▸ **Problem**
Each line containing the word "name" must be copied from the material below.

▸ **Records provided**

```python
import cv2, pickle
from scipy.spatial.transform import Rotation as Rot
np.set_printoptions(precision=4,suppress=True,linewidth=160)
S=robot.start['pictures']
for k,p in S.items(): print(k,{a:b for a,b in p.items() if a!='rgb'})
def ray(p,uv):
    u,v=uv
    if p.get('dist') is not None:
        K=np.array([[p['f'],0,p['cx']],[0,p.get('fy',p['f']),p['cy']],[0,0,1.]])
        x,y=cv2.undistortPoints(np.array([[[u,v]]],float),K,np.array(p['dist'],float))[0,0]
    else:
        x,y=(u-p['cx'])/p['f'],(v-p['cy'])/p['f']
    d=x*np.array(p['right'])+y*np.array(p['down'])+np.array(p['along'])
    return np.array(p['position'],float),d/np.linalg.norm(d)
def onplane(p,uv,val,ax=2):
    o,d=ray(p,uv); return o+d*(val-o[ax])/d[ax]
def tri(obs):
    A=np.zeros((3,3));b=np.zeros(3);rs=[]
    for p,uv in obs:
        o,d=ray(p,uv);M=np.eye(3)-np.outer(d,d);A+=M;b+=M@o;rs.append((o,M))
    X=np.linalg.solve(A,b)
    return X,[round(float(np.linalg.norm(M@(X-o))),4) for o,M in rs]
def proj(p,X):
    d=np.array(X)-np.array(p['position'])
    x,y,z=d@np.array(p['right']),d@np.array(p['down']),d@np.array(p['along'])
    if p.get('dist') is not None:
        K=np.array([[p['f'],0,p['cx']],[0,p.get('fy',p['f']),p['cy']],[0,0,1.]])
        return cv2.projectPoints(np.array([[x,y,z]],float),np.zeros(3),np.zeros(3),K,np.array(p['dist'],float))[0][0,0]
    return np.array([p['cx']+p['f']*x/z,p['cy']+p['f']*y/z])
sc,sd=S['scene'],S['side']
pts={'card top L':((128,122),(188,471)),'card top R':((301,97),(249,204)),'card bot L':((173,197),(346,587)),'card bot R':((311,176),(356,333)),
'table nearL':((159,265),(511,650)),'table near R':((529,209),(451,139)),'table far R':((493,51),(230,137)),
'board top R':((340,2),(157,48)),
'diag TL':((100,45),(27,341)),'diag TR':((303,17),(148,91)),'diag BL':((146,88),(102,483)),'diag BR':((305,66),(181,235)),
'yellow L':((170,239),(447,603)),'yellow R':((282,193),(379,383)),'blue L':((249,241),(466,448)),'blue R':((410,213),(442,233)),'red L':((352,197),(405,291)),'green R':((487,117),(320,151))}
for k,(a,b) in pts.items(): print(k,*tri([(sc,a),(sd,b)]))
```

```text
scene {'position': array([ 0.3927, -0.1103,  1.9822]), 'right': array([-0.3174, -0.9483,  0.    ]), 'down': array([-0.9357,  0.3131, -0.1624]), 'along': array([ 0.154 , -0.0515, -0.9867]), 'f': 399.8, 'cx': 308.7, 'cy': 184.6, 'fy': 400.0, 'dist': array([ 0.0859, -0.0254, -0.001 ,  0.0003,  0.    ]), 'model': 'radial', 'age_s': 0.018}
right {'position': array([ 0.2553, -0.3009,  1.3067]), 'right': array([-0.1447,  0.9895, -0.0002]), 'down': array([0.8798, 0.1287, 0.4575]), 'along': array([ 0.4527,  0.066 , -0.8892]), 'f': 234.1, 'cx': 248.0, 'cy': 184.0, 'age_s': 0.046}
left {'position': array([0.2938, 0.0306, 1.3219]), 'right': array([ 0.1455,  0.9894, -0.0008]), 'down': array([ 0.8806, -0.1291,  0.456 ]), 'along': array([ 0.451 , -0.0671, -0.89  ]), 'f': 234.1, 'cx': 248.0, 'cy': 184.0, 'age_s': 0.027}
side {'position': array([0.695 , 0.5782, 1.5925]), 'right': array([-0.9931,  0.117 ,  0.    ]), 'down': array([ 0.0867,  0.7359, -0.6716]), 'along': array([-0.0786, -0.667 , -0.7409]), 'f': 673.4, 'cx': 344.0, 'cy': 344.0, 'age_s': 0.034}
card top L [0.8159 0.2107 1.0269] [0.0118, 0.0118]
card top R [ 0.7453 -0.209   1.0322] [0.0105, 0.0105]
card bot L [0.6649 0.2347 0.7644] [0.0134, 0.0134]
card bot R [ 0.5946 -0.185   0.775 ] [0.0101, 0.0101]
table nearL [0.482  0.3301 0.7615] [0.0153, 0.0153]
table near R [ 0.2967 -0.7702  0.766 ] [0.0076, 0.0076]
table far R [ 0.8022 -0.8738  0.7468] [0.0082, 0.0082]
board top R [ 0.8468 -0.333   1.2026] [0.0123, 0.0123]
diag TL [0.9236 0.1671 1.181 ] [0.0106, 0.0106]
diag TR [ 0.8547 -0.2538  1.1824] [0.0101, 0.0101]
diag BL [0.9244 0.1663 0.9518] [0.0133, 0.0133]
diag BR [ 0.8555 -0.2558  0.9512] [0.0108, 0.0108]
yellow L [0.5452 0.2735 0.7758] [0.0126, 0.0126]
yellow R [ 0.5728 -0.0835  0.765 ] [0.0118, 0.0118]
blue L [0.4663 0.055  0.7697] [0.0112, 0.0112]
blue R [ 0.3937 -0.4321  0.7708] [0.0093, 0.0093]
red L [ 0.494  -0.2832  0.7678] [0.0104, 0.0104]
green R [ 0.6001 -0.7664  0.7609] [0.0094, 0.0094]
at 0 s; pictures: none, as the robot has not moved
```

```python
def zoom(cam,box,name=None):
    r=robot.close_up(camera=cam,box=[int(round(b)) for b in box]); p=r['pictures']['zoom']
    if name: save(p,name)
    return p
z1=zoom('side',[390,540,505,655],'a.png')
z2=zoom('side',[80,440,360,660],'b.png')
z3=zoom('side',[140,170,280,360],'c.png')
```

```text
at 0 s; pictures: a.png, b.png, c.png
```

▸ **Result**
def zoom(cam,box,name=None):
    if name: save(p,name)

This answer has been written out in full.